Amazon’s $2.8bn plan: India gets its second AWS cloud computing region

Amazon’s cloud business, Amazon Web Services, has announced plans to build a second AWS region in India and will reportedly spend $2.8bn on building out the infrastructure. 

The new region will be located in the state of Telangana in the Hyderabad tech hub and becomes part of AWS’s Asia Pacific cloud. It joins the AWS region in Mumbai, which launched in mid-2016 and has three availability zones. 

“As the capital and the largest city in Telangana, Hyderabad is already an important talent hub for IT professionals and entrepreneurs,” said AWS chief evangelist Jeff Barr.

“This upcoming infrastructure region in Hyderabad is the latest in a long series of investments that we continue to make in India.”

The Hyderabad region is expected to come online in mid-2022, bringing AWS’s total global regions up to 29 if both operational and in-progress regions are included. AWS currently has 77 availability zones across 24 regions today.   

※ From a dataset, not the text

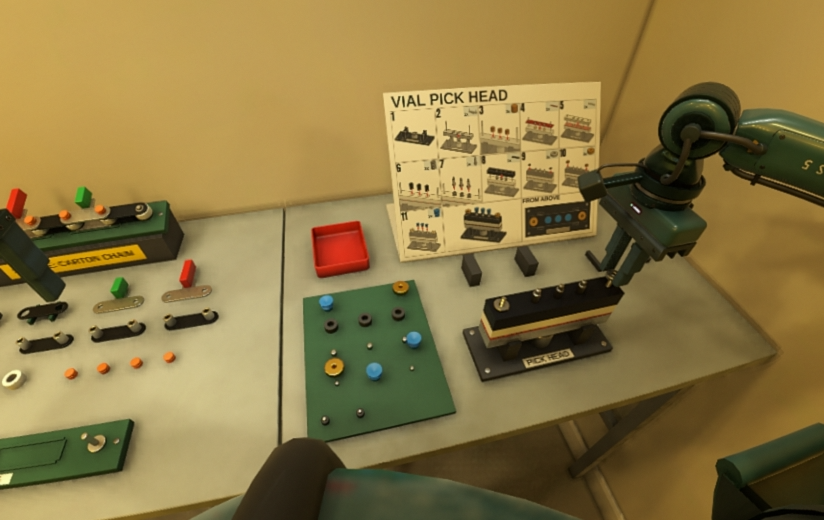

As spotted by TechCrunch, the government of Telangana’s technology minister, K T Rama Rao, tweeted today that AWS will spend $2.77bn to set up several data centers in Telangana.  

Hyderabad is already home to a massive Amazon campus that opened last year and encompasses 9.5 acres with enough capacity to support more than 15,000 employees. It’s the only Amazon-owned campus outside the US. Amazon also has a large customer service operation and three fulfillment centers in the city.

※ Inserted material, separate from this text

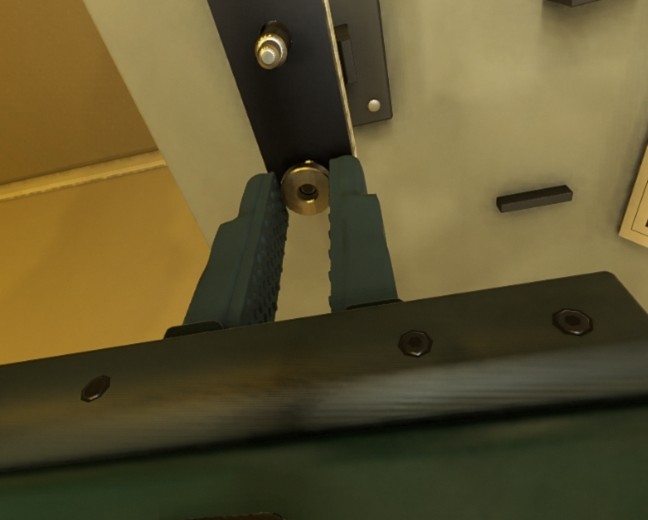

AWS earlier this week announced a new European region in Zurich, the financial capital of Switzerland. The Zurich region will join existing active regions in France, Germany, Ireland, Italy, Sweden and the UK. A Spain AWS region is scheduled for launch by 2023.  

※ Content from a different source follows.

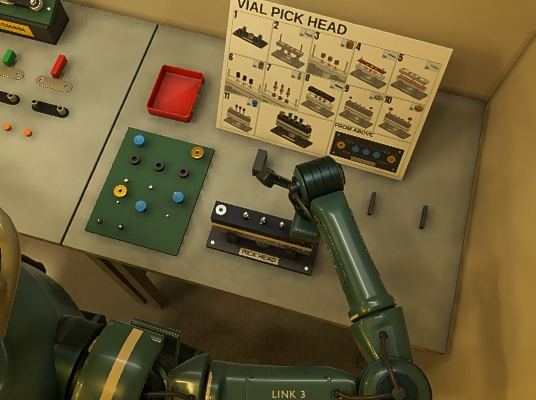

Other cities earmarked for new AWS regions include Jakarta, Indonesia and Osaka, Japan.     

AWS says the forthcoming Hyderabad region will help developers, startups, enterprise, education, and non-profits run their applications and serve end users from data centers located in India.  

“Together with our AWS Asia Pacific (Mumbai) Region, we’re providing customers with more flexibility and choice, while allowing them to architect their infrastructure for even greater fault tolerance, resiliency, and availability across geographic locations,” said Peter DeSantis, senior vice president of Global Infrastructure and Customer Support, Amazon Web Services.